The conditions of examples 2-8, as well as example 1 and the test results of polymers and compositions are summarized in the following table. Thus, the proposed method for producing modified cis-1,4-polyisoprene is not only relatively simple in its technological design, because allows deactivation of the catalyst, stabilization and modification of the polymer in one step, using the same compound, but also allows you to obtain a modified cis-1,4-polyisoprene with high thermal oxidative stability, rubber raw materials based on which have high cohesive strength .

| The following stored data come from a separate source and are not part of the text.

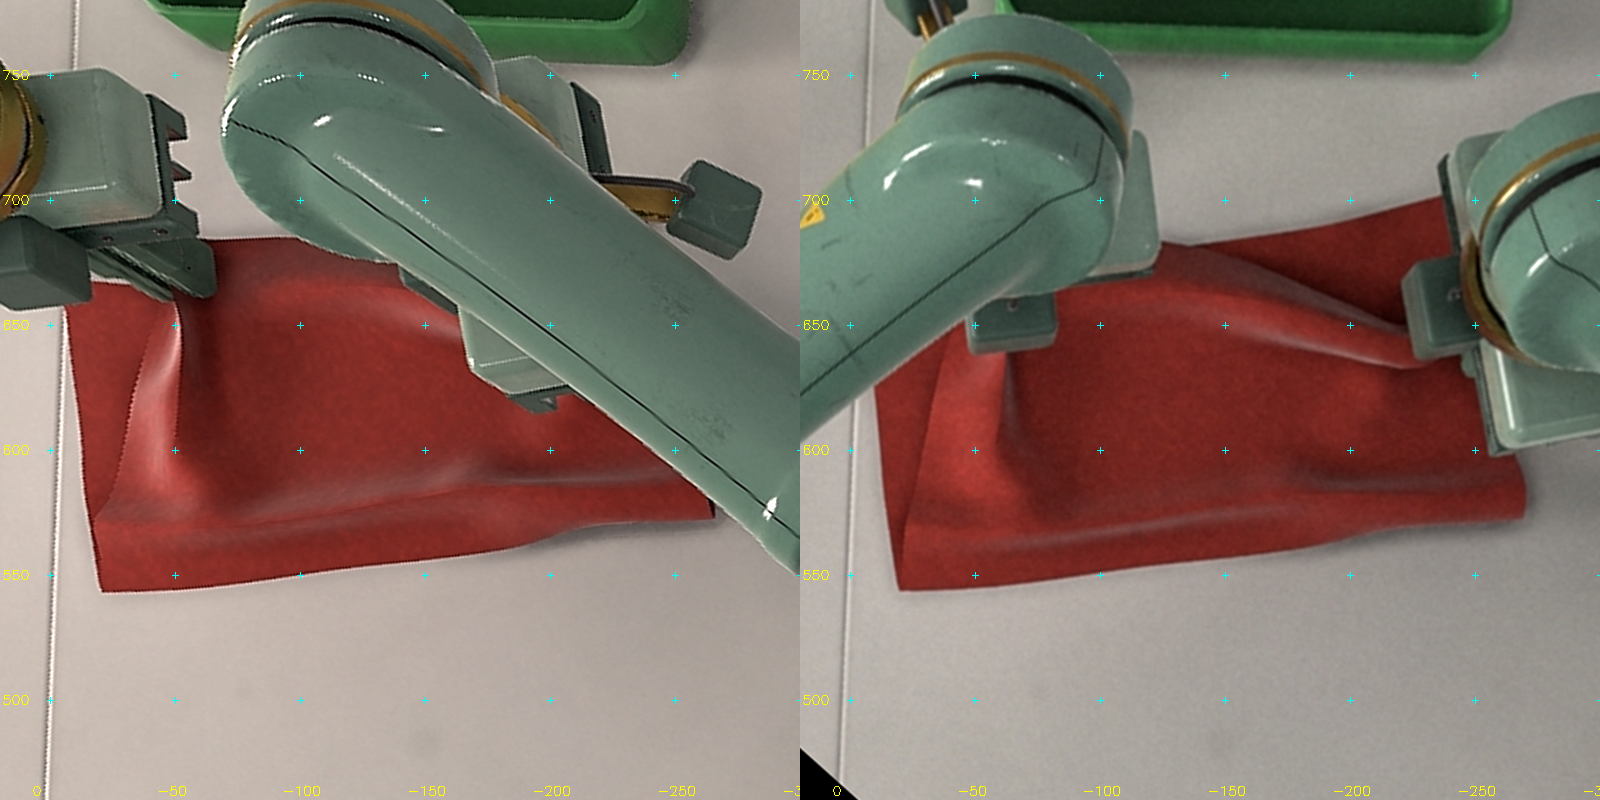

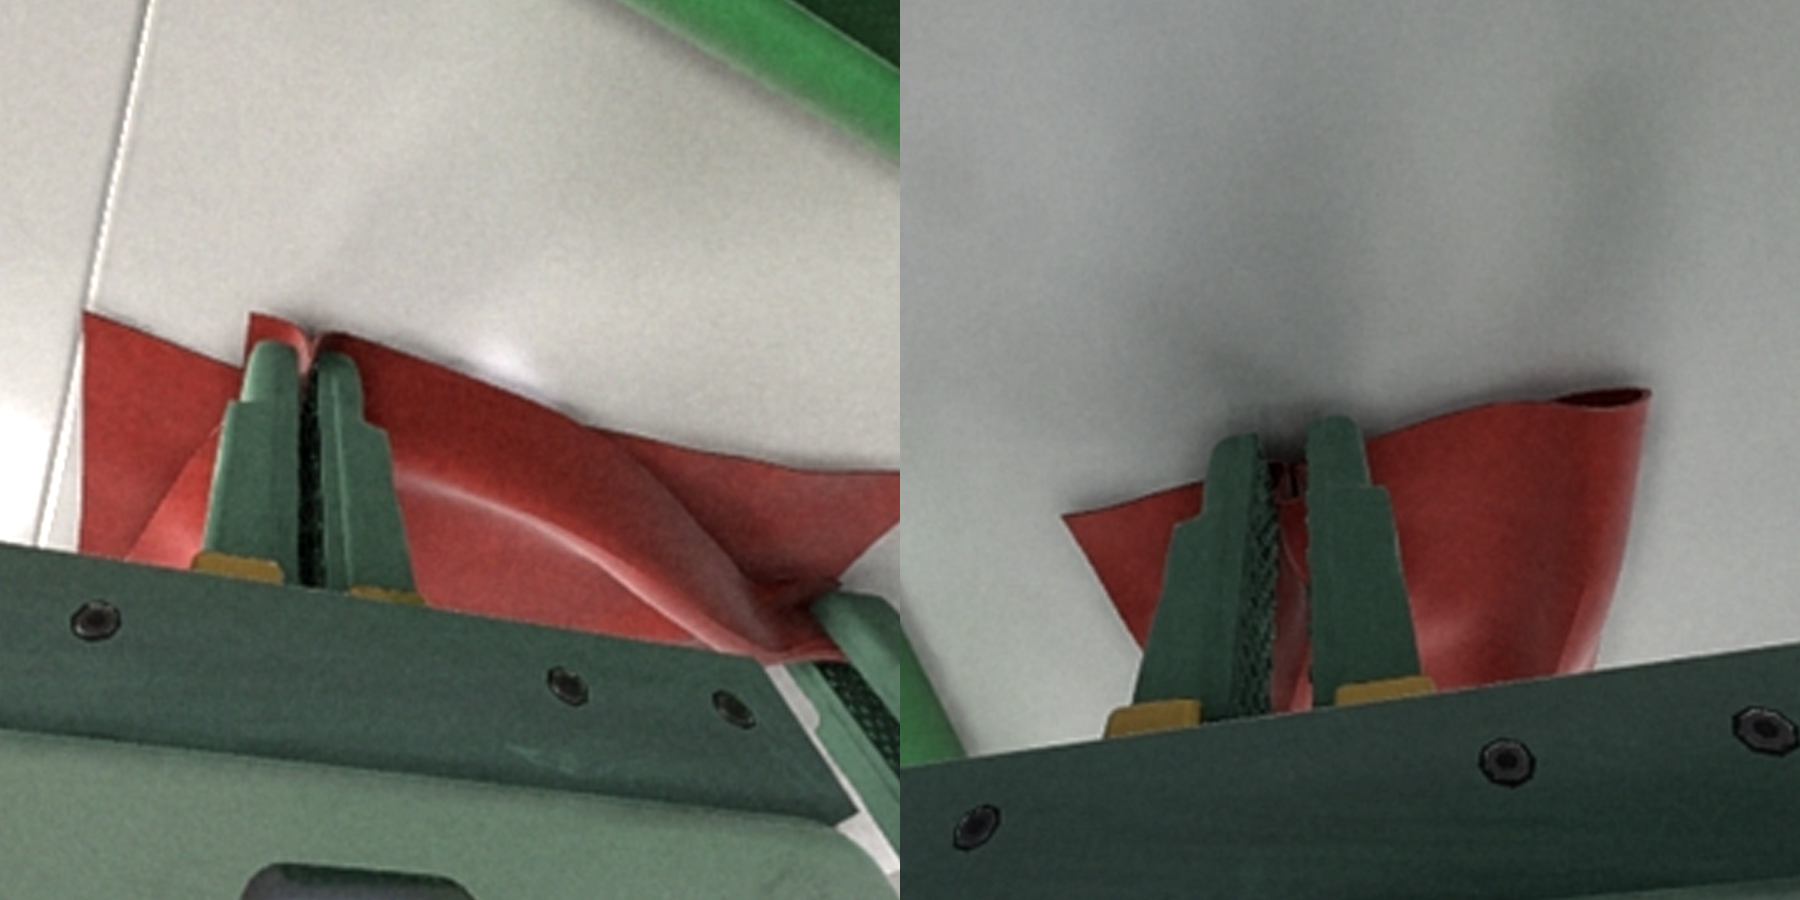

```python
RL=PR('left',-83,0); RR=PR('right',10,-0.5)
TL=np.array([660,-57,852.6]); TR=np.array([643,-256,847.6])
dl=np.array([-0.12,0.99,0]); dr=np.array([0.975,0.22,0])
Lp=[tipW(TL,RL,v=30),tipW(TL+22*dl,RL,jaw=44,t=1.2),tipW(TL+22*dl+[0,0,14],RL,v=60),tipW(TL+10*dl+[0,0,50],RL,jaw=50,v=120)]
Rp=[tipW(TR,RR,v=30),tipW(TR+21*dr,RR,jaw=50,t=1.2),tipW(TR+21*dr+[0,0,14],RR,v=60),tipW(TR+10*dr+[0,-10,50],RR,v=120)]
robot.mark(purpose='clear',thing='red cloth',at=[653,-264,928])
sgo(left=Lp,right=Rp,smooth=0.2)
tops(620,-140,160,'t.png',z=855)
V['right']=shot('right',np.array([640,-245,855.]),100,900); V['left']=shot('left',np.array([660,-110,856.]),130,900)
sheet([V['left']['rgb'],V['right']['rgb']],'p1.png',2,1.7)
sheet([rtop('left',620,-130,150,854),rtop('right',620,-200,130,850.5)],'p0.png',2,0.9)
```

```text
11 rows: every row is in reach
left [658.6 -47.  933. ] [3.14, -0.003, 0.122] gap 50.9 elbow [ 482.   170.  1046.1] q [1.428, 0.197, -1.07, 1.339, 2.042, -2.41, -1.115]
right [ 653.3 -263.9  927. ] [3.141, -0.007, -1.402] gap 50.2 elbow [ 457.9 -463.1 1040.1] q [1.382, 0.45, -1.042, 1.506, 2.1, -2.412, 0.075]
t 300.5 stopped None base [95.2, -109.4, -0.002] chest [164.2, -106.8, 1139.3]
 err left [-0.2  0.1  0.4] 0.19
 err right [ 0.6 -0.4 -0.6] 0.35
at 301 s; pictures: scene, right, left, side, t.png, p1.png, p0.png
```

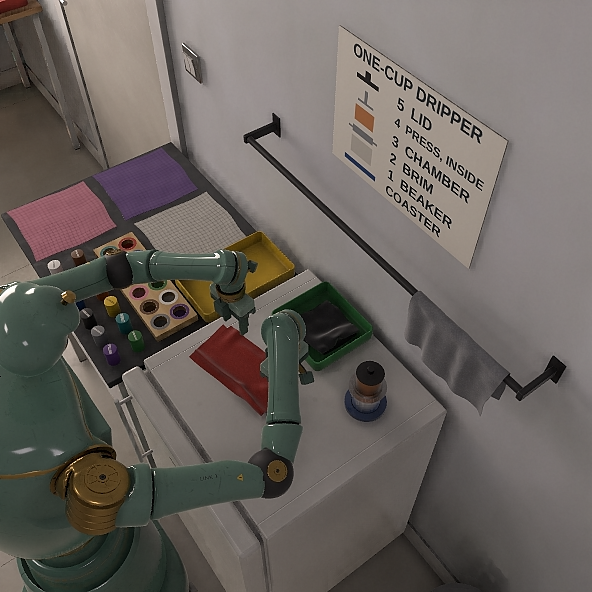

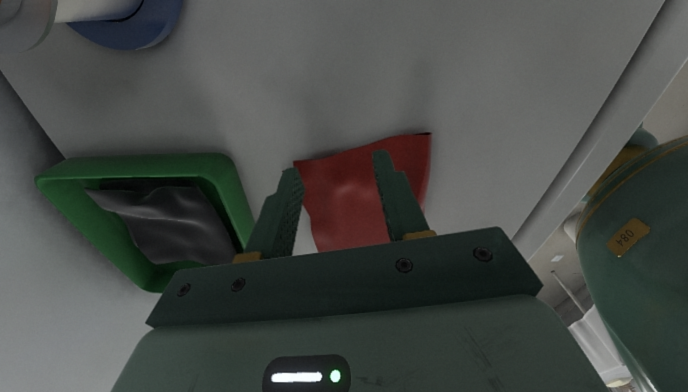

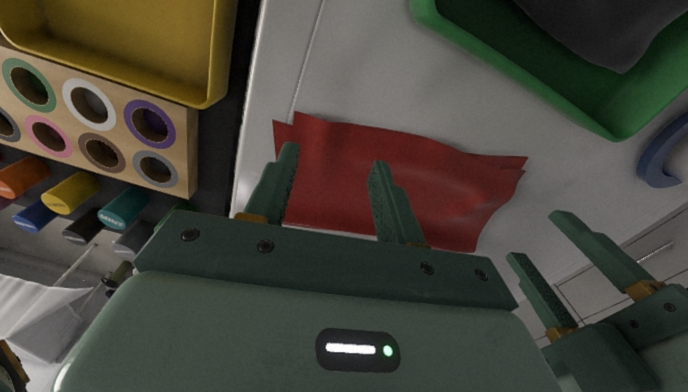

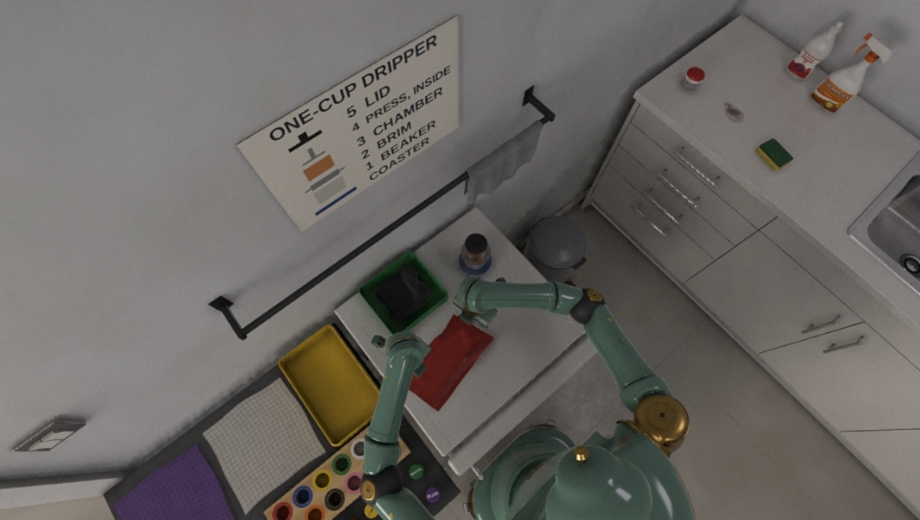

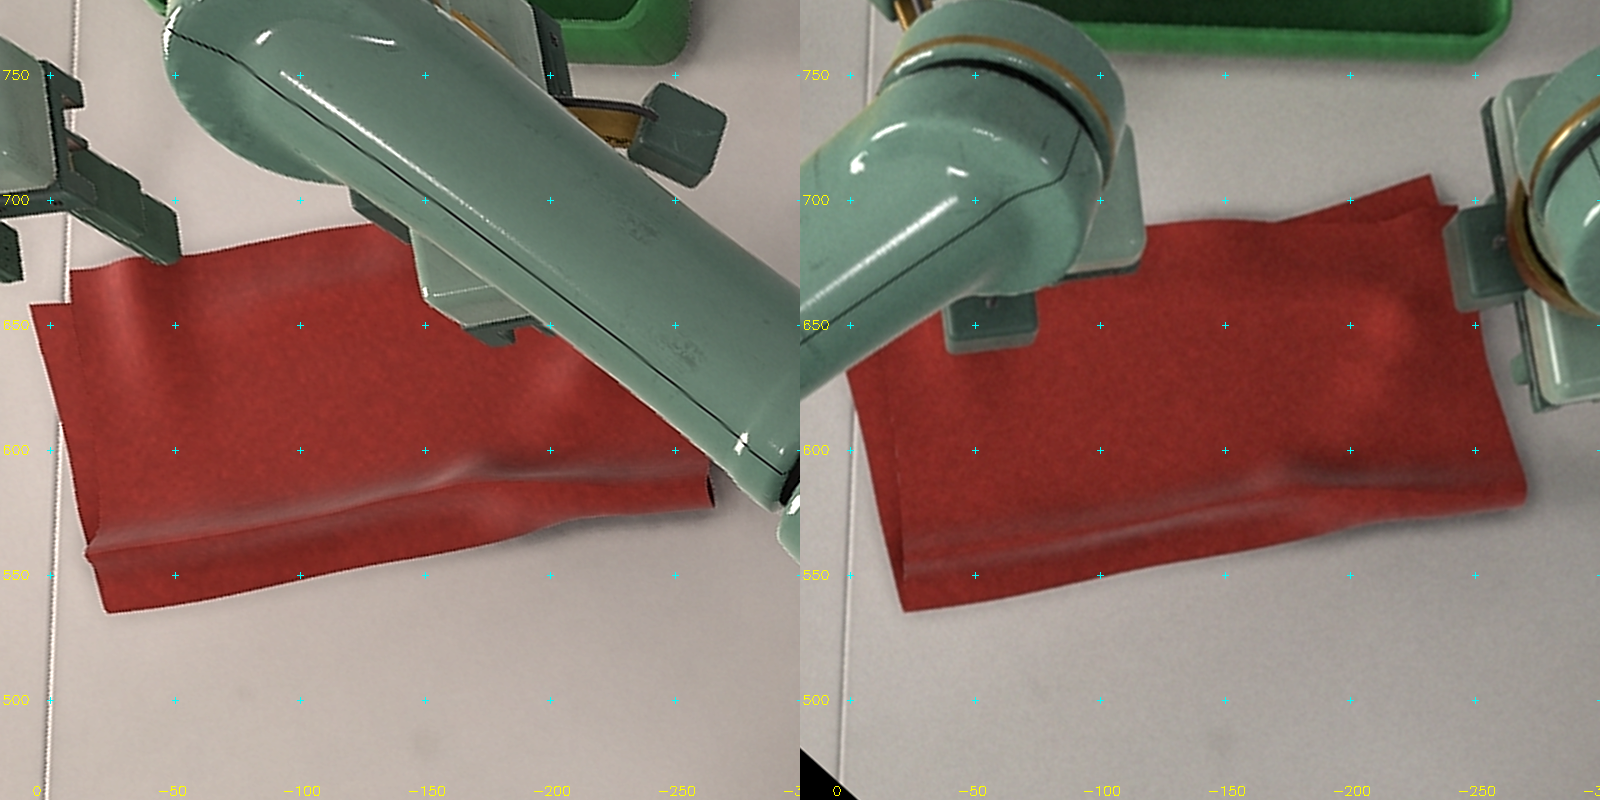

Table No. / No. of example The structure of the alkyl radical used N-alkyl-N'-phenyl-p-phenylenediamine Trade name of the used N-acyl-N'-phenyl-p-phenylenediamine The amount of modifying additives introduced into the rubber, wt.% Mass ratio of maleic anhydride and N-alkyl-N'-phenyl-p-phenylenediamine Properties of the modified polymer and raw rubber compounds based on it Plasticity Conservation Index%. Conditional stress at 300% elongation Cohesive Strength, MPa one. Mixture
(CH ₃ ) ₂ CH — CH ₂ —CH (CH ₃ ); and
(CH ₃ ) ₂ CH- (CH ₂ ) ₂ -CH (CH ₃ ) Santoflex 134 PD 0.6 30/70 96.6 0.56 2.20 2. - "- Flexson 11 L 0.6 20/80 94.5 0.39 1.85 3. - "- Santoflex 134 PD 0.8 25/75 95.4 0.45 2.04 four. - "- Santoflex 134 PD 1.3 30/70 93.5 0.44 2.42 5. (CH ₃ ) ₂ —CH— Diafen FP 2.0 15/85 96.0 0.72 3.11 6. (CH ₃ ) ₂ CH — CH ₂ —CH (CH ₃ ) Diafen 13 0.5 50/50 97.3 0.45 1.98 7. C ₇ H ₁₅ -C ₁₀ H ₂₁ Diafen FA 2.0 15/85 98.1 0.46 1.37 8*. (CH ₃ ) ₂ CH-CH ₂ -CH (CH ₃ ) Dusantox L 1.4 30/70 97.5 0.63 3.22 ^*) in a mixture with N- (1,3-dimethylbutyl) -N'- / 4- (α, α'-dimethylbenzyl) phenyl /.

Claims (1)

A method of producing a modified cis-1,4-polyisoprene by polymerization of isoprene in isopentane in the presence of a Ziegler-Natta catalyst, deactivating the catalyst, stabilizing the polymer and modifying it with a nitrogen-containing compound, isolating the polymer and drying it, characterized in that the reaction product is used as a nitrogen-containing compound maleic anhydride and N-alkyl-N'-phenyl-p-phenylenediamine, in an amount of 0.5-2 wt.% based on the polymer.